Influence of gravity for slabbing and gravity fall modes

DISCUSSION OF THE INPUT FACTORS

As a result of wide dissemination in a number of textbooks (Hoek, Kaiser, and Bawden 1995, Hutchinson and Diederichs 1996) the input factors for the calculation of N' described above have now gained broad acceptance from practitioners and researchers.
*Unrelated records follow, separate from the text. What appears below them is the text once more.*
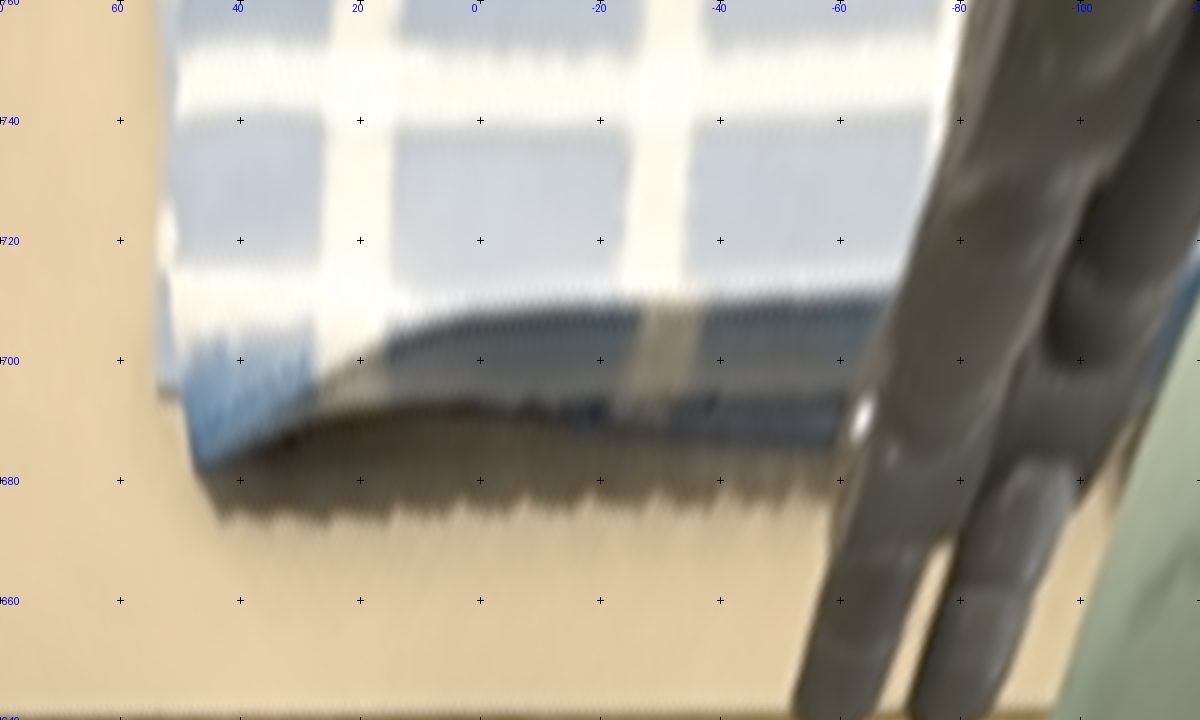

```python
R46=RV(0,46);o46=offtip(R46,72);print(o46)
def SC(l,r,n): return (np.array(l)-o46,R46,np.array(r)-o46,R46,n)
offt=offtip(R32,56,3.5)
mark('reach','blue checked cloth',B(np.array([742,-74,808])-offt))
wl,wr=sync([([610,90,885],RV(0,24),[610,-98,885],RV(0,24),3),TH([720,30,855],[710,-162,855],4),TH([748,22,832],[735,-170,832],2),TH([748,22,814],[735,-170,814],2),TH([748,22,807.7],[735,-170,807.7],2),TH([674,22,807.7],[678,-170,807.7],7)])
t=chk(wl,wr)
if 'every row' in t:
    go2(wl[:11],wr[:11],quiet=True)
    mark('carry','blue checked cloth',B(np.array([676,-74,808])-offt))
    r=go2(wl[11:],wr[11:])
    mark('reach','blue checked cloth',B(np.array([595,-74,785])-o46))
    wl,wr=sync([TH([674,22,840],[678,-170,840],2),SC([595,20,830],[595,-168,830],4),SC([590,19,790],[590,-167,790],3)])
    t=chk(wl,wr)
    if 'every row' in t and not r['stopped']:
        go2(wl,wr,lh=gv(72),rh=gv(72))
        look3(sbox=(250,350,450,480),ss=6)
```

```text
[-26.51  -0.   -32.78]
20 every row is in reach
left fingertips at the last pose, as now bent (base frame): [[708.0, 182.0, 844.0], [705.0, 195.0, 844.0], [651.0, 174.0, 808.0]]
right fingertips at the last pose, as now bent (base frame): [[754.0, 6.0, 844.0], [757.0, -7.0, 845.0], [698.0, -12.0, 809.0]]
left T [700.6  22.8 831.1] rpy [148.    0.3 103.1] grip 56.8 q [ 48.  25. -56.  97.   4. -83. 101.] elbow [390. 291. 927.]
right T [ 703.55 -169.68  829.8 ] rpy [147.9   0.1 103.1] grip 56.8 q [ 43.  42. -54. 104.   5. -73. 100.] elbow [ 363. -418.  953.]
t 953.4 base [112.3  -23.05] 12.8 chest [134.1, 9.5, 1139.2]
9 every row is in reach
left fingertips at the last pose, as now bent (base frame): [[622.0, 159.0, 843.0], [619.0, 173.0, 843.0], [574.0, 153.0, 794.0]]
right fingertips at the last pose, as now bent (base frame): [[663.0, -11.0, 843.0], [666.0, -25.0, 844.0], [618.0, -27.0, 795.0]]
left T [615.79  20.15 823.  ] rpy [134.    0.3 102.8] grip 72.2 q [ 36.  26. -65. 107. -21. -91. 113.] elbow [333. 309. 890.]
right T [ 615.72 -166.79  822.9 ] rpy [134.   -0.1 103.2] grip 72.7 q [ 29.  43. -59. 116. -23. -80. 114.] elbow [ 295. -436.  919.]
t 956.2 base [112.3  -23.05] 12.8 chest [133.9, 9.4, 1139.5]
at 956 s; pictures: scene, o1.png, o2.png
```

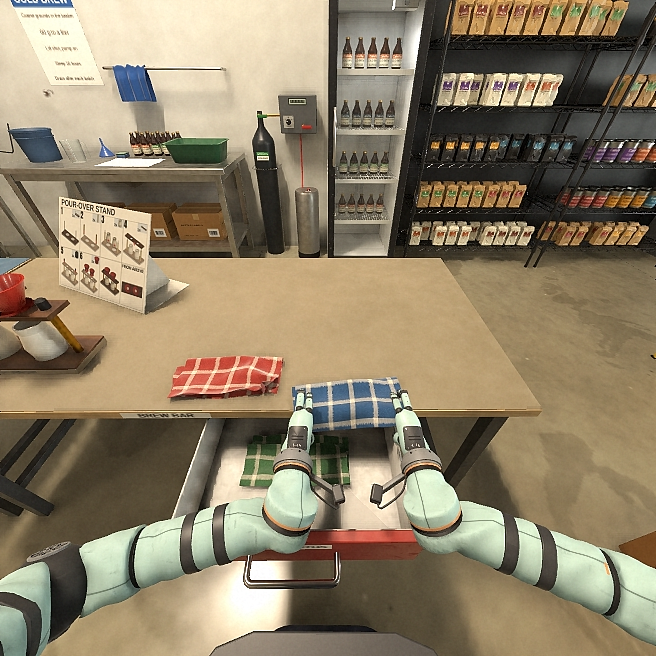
The applicability of the input methodology on a case-by-case analysis was reviewed and, with the exception of the minor modifications to the C factor shown in Figure 60.6, were found to be appropriate (Hadjigeorgiou, Leclair, and Potvin 1995). On the other hand, some authors (Stewart and Forsyth 1995; Trueman et al. 2000) have indicated their preference for the formulation of the input factors as originally proposed (Mathews et al. 1981).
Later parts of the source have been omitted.